Mountain in Gwynedd, Wales

Allt-fawr is a mountain in Snowdonia, North Wales and forms part of the Moelwynion group.

It is on the internal border of Snowdonia National Park, and overlooks the town of Blaenau Ffestiniog, with its numerous slate quarries, as well as Llyn Ystradau and Ffestiniog Power Station in Tanygrisiau. On the northern slope of Allt-fawr is the Oakeley Quarry, the world's largest underground slate mine. On the southern slope is the large Cwmorthin Quarry.

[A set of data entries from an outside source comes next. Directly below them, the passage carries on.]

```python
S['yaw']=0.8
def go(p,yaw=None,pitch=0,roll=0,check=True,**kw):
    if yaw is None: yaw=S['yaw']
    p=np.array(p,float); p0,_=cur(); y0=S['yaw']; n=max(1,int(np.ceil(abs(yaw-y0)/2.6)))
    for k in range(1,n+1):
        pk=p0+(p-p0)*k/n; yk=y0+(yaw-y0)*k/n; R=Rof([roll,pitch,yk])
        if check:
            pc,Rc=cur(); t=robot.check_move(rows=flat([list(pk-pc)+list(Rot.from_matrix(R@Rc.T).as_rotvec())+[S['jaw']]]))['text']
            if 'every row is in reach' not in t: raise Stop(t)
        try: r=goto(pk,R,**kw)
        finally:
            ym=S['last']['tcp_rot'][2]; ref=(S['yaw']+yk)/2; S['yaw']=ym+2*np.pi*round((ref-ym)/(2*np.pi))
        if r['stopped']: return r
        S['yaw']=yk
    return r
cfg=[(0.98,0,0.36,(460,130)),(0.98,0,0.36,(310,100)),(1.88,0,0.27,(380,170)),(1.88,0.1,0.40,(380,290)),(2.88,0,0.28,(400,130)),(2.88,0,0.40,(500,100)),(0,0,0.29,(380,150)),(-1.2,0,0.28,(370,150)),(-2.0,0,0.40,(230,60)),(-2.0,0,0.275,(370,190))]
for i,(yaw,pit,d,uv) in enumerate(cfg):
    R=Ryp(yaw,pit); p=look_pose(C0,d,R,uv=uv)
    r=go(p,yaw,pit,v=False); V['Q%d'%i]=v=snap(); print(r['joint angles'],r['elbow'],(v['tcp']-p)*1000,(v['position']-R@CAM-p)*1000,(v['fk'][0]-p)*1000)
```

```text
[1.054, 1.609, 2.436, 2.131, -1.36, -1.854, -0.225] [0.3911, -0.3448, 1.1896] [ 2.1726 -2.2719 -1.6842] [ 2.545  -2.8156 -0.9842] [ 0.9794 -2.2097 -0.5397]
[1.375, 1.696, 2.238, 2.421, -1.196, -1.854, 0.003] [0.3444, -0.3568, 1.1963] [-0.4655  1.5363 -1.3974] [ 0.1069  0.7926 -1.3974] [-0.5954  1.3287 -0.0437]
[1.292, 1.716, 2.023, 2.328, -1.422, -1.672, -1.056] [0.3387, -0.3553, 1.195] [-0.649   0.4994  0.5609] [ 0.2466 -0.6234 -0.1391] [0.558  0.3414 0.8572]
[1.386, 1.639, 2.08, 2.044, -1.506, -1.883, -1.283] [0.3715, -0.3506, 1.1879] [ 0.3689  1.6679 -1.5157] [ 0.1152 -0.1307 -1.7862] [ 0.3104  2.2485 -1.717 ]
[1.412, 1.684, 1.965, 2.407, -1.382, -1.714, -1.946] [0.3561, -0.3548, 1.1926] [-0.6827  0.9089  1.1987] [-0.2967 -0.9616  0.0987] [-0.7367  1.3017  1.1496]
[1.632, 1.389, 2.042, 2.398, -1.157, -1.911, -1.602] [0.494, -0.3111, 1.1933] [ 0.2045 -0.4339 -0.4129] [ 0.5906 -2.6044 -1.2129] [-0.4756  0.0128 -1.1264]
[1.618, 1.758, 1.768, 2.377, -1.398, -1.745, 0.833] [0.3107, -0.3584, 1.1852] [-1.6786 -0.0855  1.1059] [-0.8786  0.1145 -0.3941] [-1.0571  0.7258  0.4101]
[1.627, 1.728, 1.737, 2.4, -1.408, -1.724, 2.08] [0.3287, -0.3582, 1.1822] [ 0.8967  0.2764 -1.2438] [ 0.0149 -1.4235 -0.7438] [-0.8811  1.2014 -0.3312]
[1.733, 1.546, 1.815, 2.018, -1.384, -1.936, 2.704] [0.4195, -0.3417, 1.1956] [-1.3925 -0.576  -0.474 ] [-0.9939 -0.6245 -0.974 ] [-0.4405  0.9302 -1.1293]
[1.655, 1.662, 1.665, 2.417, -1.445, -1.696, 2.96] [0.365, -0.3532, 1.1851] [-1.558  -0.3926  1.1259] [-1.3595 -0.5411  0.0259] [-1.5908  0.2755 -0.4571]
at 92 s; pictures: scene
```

These two mines are joined underneath the summit of Allt-fawr and the extensive chambering and adits are visible on the surface of the mountain where underground workings have collapsed.

Between 1974 and 1997, the Gloddfa Ganol tourist attraction operated within the Oakeley Quarry on the south slope of the mountain.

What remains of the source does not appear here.